There are signs of the neighborhood's degeneration over the years: boarded-up buildings, broken glass and piles of debris cluttering a few yards and sidewalks. "For sale" or "leave it or lien it" signs are absentee landlords' efforts to cash in on property bequeathed by parents or relatives.
There are signs of hope, too: homes with crisp white curtains, painted woodwork, new front doors, brushes and shrubs sprouting new beginnings. The key to understanding the neighborhood's revival is spelled out in two signs posted on a door frame of a house under renovation. One of them says, "Financing by McAuley Institute."
McAuley Institute is the only national Catholic-sponsored housing organization. It is named for Mercy Sister founder Catherine McAuley, who opened her home in Dublin to poor working women in 1830. The institute typically provides basic loan-financing programs and technical assistance and is an advocate for change in social and economic structures.
McAuley Executive Director JoAnn Kane said the institute was committed to working with groups that served very poor communities. "Because women and children suffer disproportionately from the effects of our nation's housing crisis, 50 percent of McAuley's resources aid programs that serve women and children," Kane said. Over the next three years, the commitment will increase to 75 percent as the institute works to expand its revolving loan fund.
Forty religious communities are now partners in this ministry as depositors in the RLF, which can be used to acquire, rehabilitate and/or construct low-income housing or for limited permanent financing, said Kane. In 10 years, McAuley has made 70 loans totaling $2.9 million, which helped generate $27.5 million in local housing development for low-income persons and families.

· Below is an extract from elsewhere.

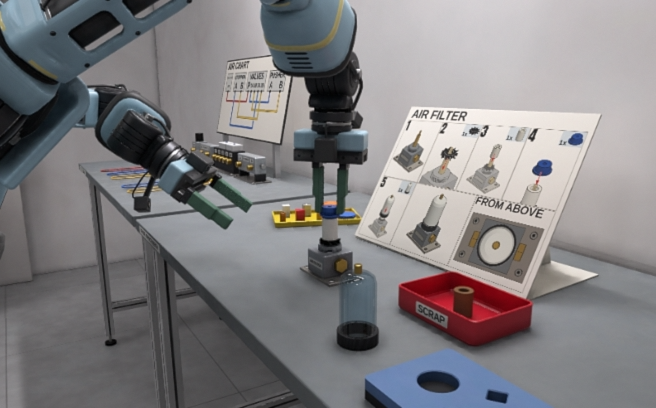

Kane came to McAuley in 1983 from housing projects funded by the public sector. She continues to be impressed by the vision and insight of the Mercy sisters. "It's privilege to be part of this organization founded by women," she said, "and to watch the skills they enable other women to bring to housing their families."
In addition to Washington, D.C., McAuley's work has assisted 850 organizations in 36 states. The benefits of this program have been wide-ranging:
* Proyecto Azteca, a nonprofit group working to improve living conditions for farm workers of the South Texas Rio Grande Valley, received a $30,000 loan from the RLF to finance eight homes in a rent-to-own project.

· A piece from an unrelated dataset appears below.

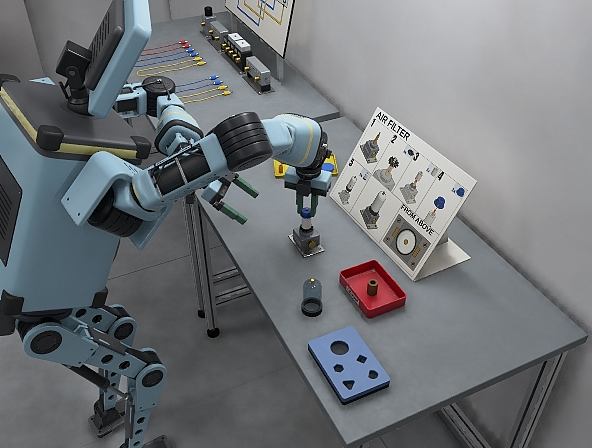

* McAuley Housing Development specialist Rhoda Stauffer provides technical assistance to Anawim Housing Inc., a small nonprofit organization committed to providing housing to the lowest income populations in northern Kentucky.
* Mercy Sister Barbara Sullivan helps tenants in Baston County, N.C., speak out for their rights to affordable housing, building grass-roots leadership and creating systematic change.
The institute does not work alone in its efforts. At Galvaston Place, next to the door sign that says "Financing by McAuley" is one that says "Developed by Manna."
Manna Inc. is a low-income housing-development group founded in Washington in 1983 by the Reverend Jim Dickerson of the Church of the Saviour. It has more than 300 low-income units to its credit.
During a guided tour of the Galvaston project, Ken Simpson, Manna's onsite manager, said he supervised anywhere from two to 20 "skill-builder" trainees, unemployed men and women who bring careful craftsmanship to rehabilitating dilapidated units into attractive two-bedroom apartments. "We contract out to licensed technicians only when necessary," said Simpson.
The Galvaston project involves seven buildings that will produce 30 condominiums by 1994 at a purchase price of 50,000 to 60,000 each for two- and three-bedroom units. The average annual income for families is $14,000.
Families occupy their homes during a two-year period and prepare for purchase by resolving credit issues and seeking assistance from Manna in securing mortgages. Eight condos were finished 1991 and the first families have moved in.
To bring about such positive change, financing is critical, said Dickerson, who first heard of McAuley Institute in 1983. That was when the Sisters of Mercy of the Union established a revolving loan fund to provide financial resources for low-income housing development using $2.5 million from the sale of their administrative "home" in Bethesda, Md.
"Manna asked them for a loan at a time when we had no track record," said Dickerson. "McAuley took a risk in faith and put up dollars long before others came to help."